Hierarchical Ag nanostructures on Sn-doped indium oxide nano-branches: super-hydrophobic surface for surface-enhanced Raman scattering

Kyungchan Min; Kyoung Soon Choi; Wook Jin Jeon; Dong Kyu Lee; Sein Oh; Jouhahn Lee; Jae-Young Choi; Hak Ki Yu

doi:10.1039/c8ra01510d

Hierarchical Ag nanostructures on Sn-doped indium oxide nano-branches: super-hydrophobic surface for surface-enhanced Raman scattering

RSC Adv. 2018 Apr 6;8(23):12927-12932. doi: 10.1039/c8ra01510d. eCollection 2018 Apr 3.

Authors

Kyungchan Min¹, Kyoung Soon Choi², Wook Jin Jeon¹, Dong Kyu Lee¹, Sein Oh¹, Jouhahn Lee², Jae-Young Choi³, Hak Ki Yu¹

Affiliations

¹ Dept. of Materials Science and Engineering & Dept. of Energy Systems Research, Ajou University Suwon 16499 Korea hakkiyu@ajou.ac.kr +82(0)31-219-1613 +82(0)31-219-1680.
² The Advanced Nano Surface Research Group, Korea Basic Science Institute Daejeon 34144 Korea.
³ School of Advanced Materials Science & Engineering, School of Advanced Institute of Nanotechnology (SAINT), Sungkyunkwan University Suwon 16419 Korea jy.choi@skku.edu.

Abstract

Herein, we fabricated a super-hydrophobic SERS substrate using Sn-doped indium oxide (Indium-tin-oxide: ITO) nano-branches as a template.

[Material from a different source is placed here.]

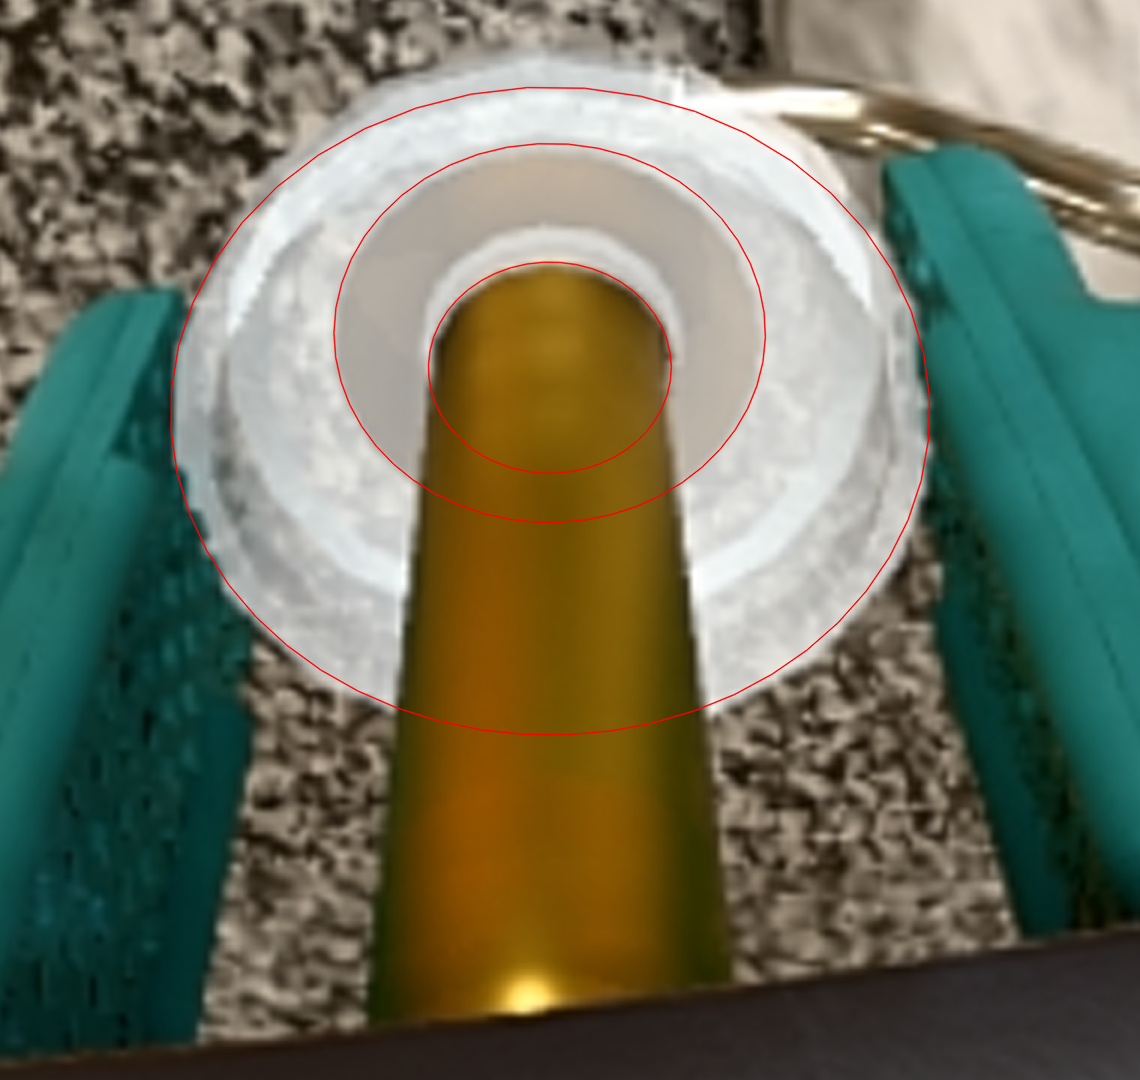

ITO nano-branches with tens of nanometer diameter are first fabricated through the vapor-liquid-solid (VLS) growth to provide roughness of the substrate. 10 nm thickness of Ag thin film was deposited and then treated with the post-annealing process to create numerous air-pockets in the Ag film, forming a hierarchical Ag nanostructures. The resulting substrate obtained Cassie's wetting property with a water contact angle of 151°. Compared to the normal hydrophobic Ag nanoparticle substrate, increase of about 4.25-fold higher SERS signal was obtained for 7 μL of rhodamine 6G aqueous solutions.